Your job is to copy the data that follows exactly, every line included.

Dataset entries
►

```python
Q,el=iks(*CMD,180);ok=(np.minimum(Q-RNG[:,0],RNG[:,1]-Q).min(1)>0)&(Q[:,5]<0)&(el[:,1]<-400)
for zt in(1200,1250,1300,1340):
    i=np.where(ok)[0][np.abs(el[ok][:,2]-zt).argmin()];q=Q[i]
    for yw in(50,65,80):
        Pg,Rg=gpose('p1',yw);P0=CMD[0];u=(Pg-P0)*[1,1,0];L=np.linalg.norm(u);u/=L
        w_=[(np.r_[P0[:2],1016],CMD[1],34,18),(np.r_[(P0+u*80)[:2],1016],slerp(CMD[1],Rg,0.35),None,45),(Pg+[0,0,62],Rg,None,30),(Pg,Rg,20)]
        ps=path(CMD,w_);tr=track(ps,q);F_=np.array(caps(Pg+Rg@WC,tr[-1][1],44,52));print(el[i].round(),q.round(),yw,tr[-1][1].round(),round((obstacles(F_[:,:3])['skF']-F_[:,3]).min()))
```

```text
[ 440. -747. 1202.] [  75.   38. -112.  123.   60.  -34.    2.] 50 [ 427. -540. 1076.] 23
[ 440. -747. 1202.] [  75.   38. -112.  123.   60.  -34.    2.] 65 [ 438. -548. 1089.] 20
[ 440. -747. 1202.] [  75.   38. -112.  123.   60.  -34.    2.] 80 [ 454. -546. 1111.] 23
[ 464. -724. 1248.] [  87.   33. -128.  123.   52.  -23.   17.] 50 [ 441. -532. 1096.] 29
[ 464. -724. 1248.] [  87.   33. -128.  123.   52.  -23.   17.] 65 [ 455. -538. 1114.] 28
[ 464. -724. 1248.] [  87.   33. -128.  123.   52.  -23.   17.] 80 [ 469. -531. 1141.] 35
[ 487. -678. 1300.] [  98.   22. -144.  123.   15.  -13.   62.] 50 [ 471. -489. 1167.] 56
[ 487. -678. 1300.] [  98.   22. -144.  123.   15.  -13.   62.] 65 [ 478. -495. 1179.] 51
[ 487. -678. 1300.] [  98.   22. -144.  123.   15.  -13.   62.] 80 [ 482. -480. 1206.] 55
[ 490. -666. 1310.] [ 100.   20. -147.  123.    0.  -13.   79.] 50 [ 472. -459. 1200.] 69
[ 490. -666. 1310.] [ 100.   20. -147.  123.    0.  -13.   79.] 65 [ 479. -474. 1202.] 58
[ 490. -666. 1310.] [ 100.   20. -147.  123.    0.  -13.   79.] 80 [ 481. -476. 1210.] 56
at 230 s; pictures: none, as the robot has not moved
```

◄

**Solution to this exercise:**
```python
Q,el=iks(*CMD,180);ok=(np.minimum(Q-RNG[:,0],RNG[:,1]-Q).min(1)>0)&(Q[:,5]<0)&(el[:,1]<-400)
for zt in(1200,1250,1300,1340):
    i=np.where(ok)[0][np.abs(el[ok][:,2]-zt).argmin()];q=Q[i]
    for yw in(50,65,80):
        Pg,Rg=gpose('p1',yw);P0=CMD[0];u=(Pg-P0)*[1,1,0];L=np.linalg.norm(u);u/=L
        w_=[(np.r_[P0[:2],1016],CMD[1],34,18),(np.r_[(P0+u*80)[:2],1016],slerp(CMD[1],Rg,0.35),None,45),(Pg+[0,0,62],Rg,None,30),(Pg,Rg,20)]
        ps=path(CMD,w_);tr=track(ps,q);F_=np.array(caps(Pg+Rg@WC,tr[-1][1],44,52));print(el[i].round(),q.round(),yw,tr[-1][1].round(),round((obstacles(F_[:,:3])['skF']-F_[:,3]).min()))
```

```text
[ 440. -747. 1202.] [  75.   38. -112.  123.   60.  -34.    2.] 50 [ 427. -540. 1076.] 23
[ 440. -747. 1202.] [  75.   38. -112.  123.   60.  -34.    2.] 65 [ 438. -548. 1089.] 20
[ 440. -747. 1202.] [  75.   38. -112.  123.   60.  -34.    2.] 80 [ 454. -546. 1111.] 23
[ 464. -724. 1248.] [  87.   33. -128.  123.   52.  -23.   17.] 50 [ 441. -532. 1096.] 29
[ 464. -724. 1248.] [  87.   33. -128.  123.   52.  -23.   17.] 65 [ 455. -538. 1114.] 28
[ 464. -724. 1248.] [  87.   33. -128.  123.   52.  -23.   17.] 80 [ 469. -531. 1141.] 35
[ 487. -678. 1300.] [  98.   22. -144.  123.   15.  -13.   62.] 50 [ 471. -489. 1167.] 56
[ 487. -678. 1300.] [  98.   22. -144.  123.   15.  -13.   62.] 65 [ 478. -495. 1179.] 51
[ 487. -678. 1300.] [  98.   22. -144.  123.   15.  -13.   62.] 80 [ 482. -480. 1206.] 55
[ 490. -666. 1310.] [ 100.   20. -147.  123.    0.  -13.   79.] 50 [ 472. -459. 1200.] 69
[ 490. -666. 1310.] [ 100.   20. -147.  123.    0.  -13.   79.] 65 [ 479. -474. 1202.] 58
[ 490. -666. 1310.] [ 100.   20. -147.  123.    0.  -13.   79.] 80 [ 481. -476. 1210.] 56
at 230 s; pictures: none, as the robot has not moved
```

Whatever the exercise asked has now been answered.